Ich weiß, es ist ein äußerst sensibles Thema, dennoch möchte ich den Betroffenen Mut machen in Erwägung zu ziehen, die Beatmung auszuprobieren. Alle ALS-Erkrankten, die mir bekannt sind, können nicht mehr reden oder ziemlich unverständlich... ich meine, durch die Kanülierung verlieren sie ja nicht mehr die Möglichkeit des Sprechens, aber eine ausreichende Atmung würde ihnen wieder mehr Lebensqualität geben, der Körper bekommt wieder mehr Sauerstoff und das Kohlendioxid vergiftet nicht mehr den Körper und schwächt den Kopf .

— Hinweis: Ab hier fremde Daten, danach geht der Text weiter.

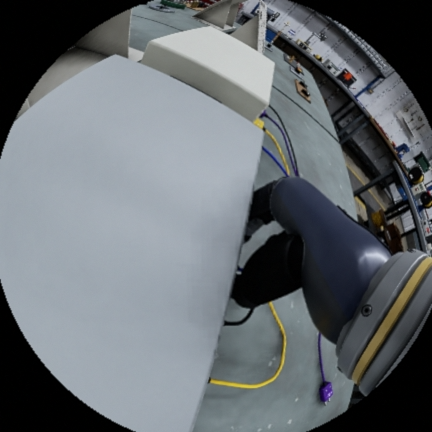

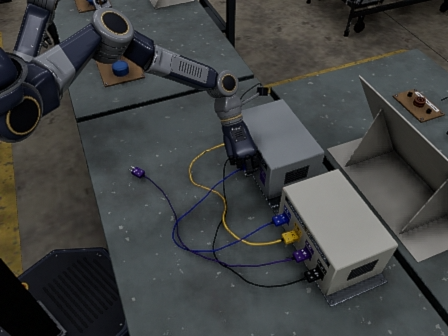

Warum finde ich in Beschreibungen der Diagnose ALS immer nur die Lebenserwartung von noch 2-5 Jahren nach Diagnosestellung, aber so gut wie gar nicht, dass die Lebenserwartung mit künstlicher Beatmung bei ALS doch noch um ein mehrfaches höher sein könnte? Ich kenne mehrere an ALS erkrankte Menschen, die alle nicht mehr selbst sprechen und schlucken können und bis auf die Augen völlig bewegungslos sind. Dennoch nehmen sie weiterhin am Leben teil und sind froh um jede Stunde, die Ihnen geschenkt wird. Die Beatmeten, die ich kenne, haben alle Familie. Sie sind froh weiterhin für ihre Kinder da sein zu können, alle sind perfekt im Umgang mit dem Augengesteuerten Eye-Gaze-Sprachcomputer und sie sind über die nun schon mehreren dazu geschenkten Jahre durch die Beatmung sehr glücklich. Sie leiden alle an keiner juvenilen ALS-Form, sie sind völlig bewegungslos, doch im Kopf extrem fit und in der Lage z.B. weiterhin die Geschäftsführung zu übernehmen, auf Vortragsreisen zu gehen und Rockkonzerte zu besuchen etc.. Zusätzlich 5 – 10 Jahre dazu geschenkt zu bekommen, ist toll und tatsächlich immer wieder möglich, wenn eine gute Heimbeatmung mit optimaler Beatmungsgeräteeinstellung und guter Bronchialtoilette durch fachgerechtes effizientes endotracheales Absaugen sicher gestellt wird. Das ist meine Überzeugung aus 7-jähriger Erfahrung.

Jetzt habe ich schon viel zu viel Platz für meine Ausführungen  gebraucht, musste es stark raffen, doch es ist so ein wichtiges Thema, dennoch sprengt es hier leider den Rahmen. Trotzdem hoffe ich die richtigen Worte gefunden zu haben und niemand damit zu kränken oder zu verärgern, sondern den Betroffenen, Angehörigen und Pflegenden Mut zu machen, sich zu informieren, damit man aufgeklärt seine ganz persönliche Entscheidung trifft, die egal, wie sie getroffen wird, dann immer die richtige für einen selbst ist.